Granta Best of Young American Novelists 2

Read an extract from 'From the Diaries of Lenny Abramov'

June 1, Rome

Dearest Diary,

Today, I've made a major decision: I am never going to die.

Others will die around me. They will be nullified. Nothing of their personality will remain. The light switch will be turned off. Their lives, their entirety, will be marked by glossy marble headstones bearing utterly false summations ('her star shone brightly', 'never to be forgotten', 'he liked jazz'), and then these too will be lost in a coastal flood or get hacked to pieces by some kind of genetically modified future-turkey.
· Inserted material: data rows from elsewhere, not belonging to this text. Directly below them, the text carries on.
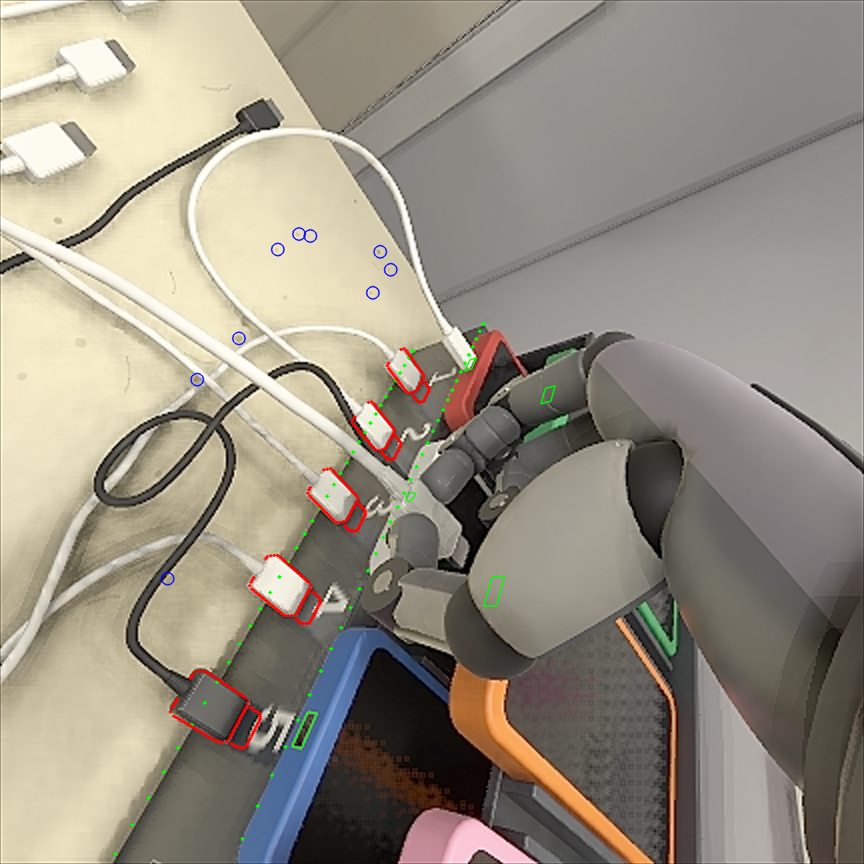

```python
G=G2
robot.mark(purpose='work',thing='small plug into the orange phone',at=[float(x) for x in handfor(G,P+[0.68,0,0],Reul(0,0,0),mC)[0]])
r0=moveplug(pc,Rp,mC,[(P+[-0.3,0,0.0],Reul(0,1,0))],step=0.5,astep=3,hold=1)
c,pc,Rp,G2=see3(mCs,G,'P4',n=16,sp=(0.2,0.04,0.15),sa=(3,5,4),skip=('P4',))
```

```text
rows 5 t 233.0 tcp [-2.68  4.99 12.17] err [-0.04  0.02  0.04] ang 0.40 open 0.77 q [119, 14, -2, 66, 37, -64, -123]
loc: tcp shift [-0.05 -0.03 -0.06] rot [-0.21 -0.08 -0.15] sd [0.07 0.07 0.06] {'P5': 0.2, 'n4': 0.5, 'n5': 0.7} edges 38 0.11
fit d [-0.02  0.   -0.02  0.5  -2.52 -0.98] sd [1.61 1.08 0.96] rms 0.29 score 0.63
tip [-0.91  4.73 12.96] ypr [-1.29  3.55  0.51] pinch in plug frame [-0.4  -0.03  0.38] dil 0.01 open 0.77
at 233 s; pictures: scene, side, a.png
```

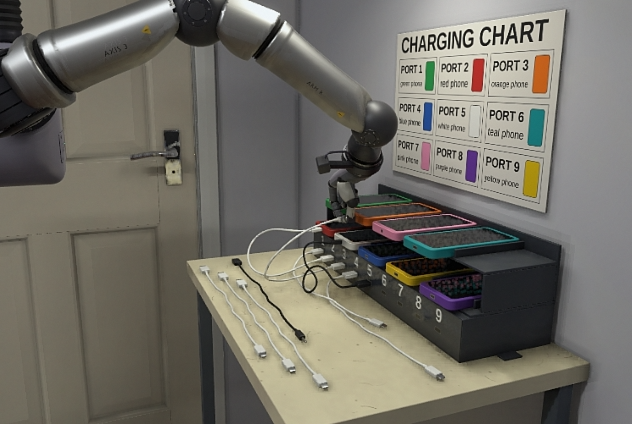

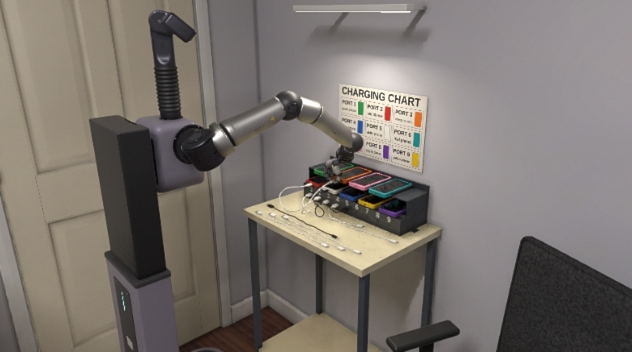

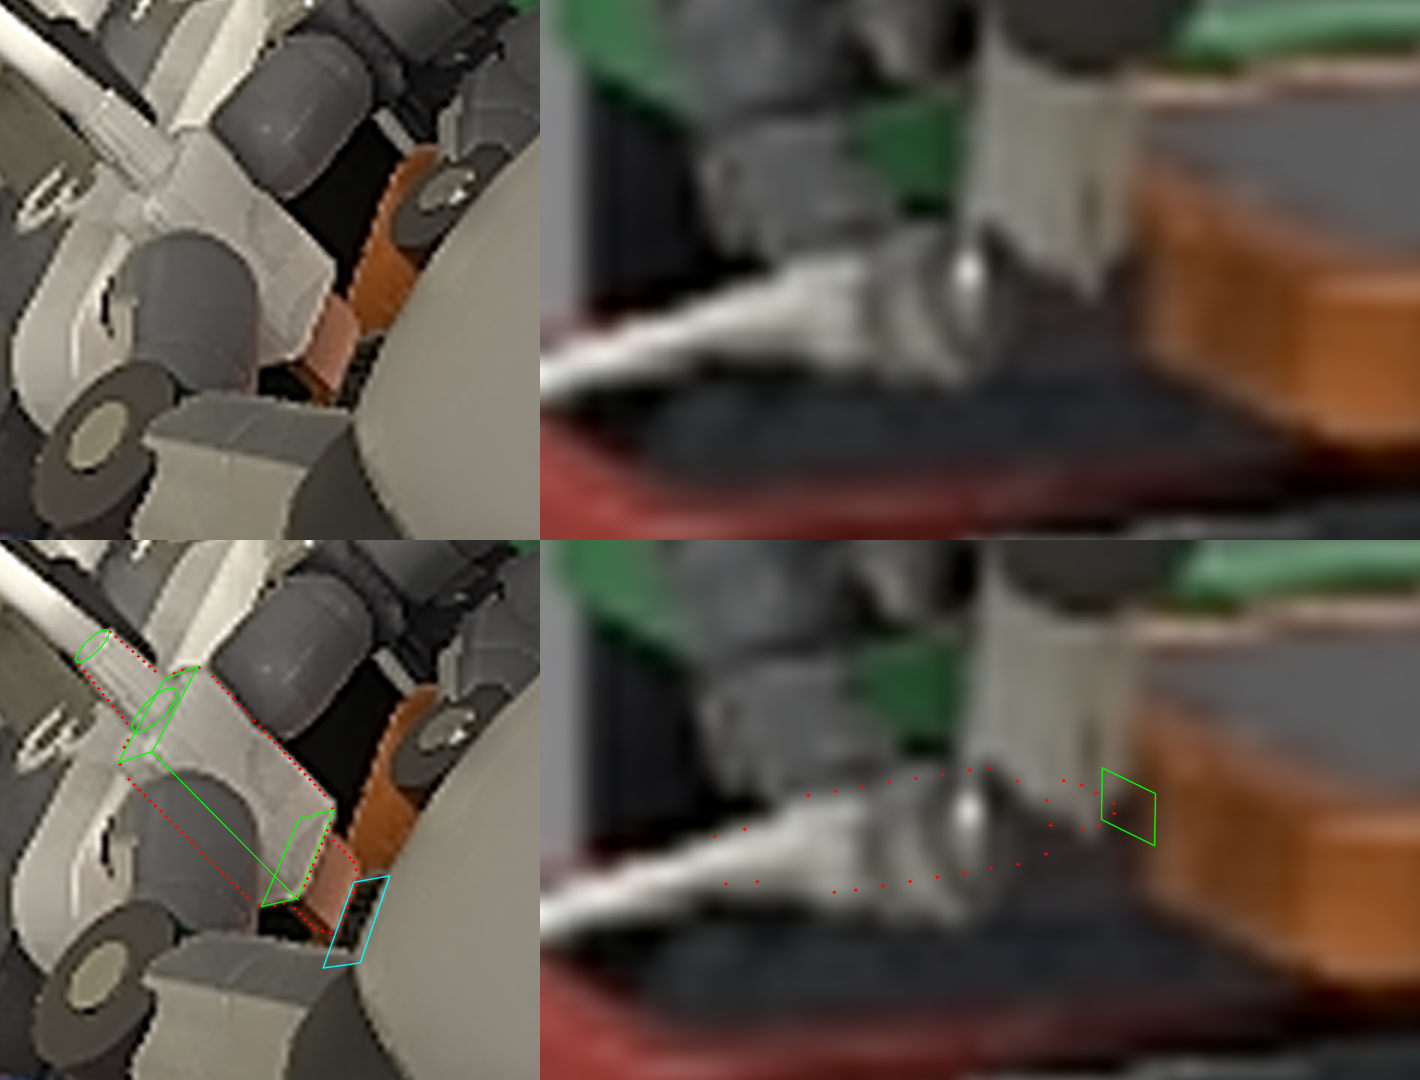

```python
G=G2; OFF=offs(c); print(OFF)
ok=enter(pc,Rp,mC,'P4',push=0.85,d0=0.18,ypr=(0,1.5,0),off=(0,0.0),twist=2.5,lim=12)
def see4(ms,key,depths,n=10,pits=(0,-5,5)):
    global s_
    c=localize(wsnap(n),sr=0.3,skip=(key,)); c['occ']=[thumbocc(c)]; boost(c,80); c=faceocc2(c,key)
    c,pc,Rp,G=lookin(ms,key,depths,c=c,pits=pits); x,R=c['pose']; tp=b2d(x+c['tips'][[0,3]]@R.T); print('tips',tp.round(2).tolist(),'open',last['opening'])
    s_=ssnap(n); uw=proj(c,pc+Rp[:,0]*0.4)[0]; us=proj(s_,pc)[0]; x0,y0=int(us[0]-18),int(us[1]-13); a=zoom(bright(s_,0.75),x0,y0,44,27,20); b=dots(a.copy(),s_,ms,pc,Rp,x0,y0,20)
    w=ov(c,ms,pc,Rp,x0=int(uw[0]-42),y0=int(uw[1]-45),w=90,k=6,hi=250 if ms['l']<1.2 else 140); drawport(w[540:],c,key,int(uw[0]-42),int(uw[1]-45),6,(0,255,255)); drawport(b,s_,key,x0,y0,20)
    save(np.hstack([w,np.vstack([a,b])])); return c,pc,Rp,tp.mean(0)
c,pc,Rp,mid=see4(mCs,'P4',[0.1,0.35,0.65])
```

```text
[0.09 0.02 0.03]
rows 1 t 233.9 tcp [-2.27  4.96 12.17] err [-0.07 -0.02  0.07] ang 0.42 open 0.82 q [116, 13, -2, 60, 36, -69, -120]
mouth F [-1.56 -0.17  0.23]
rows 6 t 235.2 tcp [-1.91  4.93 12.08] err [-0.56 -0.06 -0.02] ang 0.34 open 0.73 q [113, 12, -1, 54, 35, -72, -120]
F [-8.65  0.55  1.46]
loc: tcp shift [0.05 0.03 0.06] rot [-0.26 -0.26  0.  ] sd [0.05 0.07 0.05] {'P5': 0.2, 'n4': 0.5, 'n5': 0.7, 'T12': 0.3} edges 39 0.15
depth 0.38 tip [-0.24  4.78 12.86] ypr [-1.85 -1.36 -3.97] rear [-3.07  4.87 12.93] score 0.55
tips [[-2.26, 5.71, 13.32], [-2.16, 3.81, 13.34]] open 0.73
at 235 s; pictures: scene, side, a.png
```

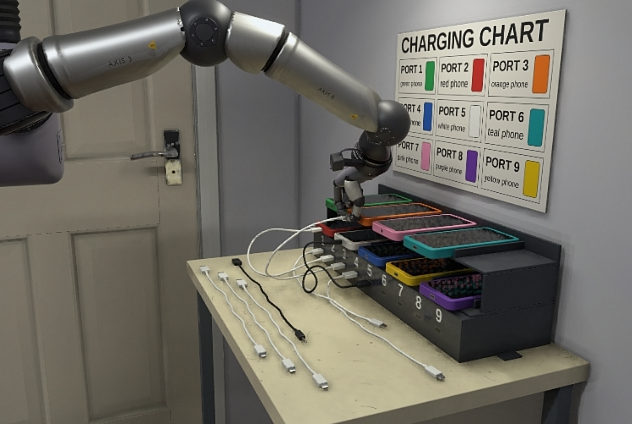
Nullified. All of them gone for ever. Don't let them tell you life's a journey. A journey is when you end up somewhere. When I take the number 6 train to see my pedicurist that's a journey.

But wait. There's more, isn't there? Our legacy. We don't die because our progeny lives on. The ritual passing of the DNA, momma's corkscrew curls, his granddaddy's lower lip, ah buh-lieve duh chil'ren ah duh future. But what ah duh chil'ren? Lovely and fresh in their youth; blind to mortality; rolling around in the tall grass with those alabaster legs; fawns, sweet fawns all of them, gleaming in their dreamy plasticity, at one with the outwardly simple nature of their world.

And then a brief half-century later: drooling on some poor Mexican nursemaid in an Arizona hospice.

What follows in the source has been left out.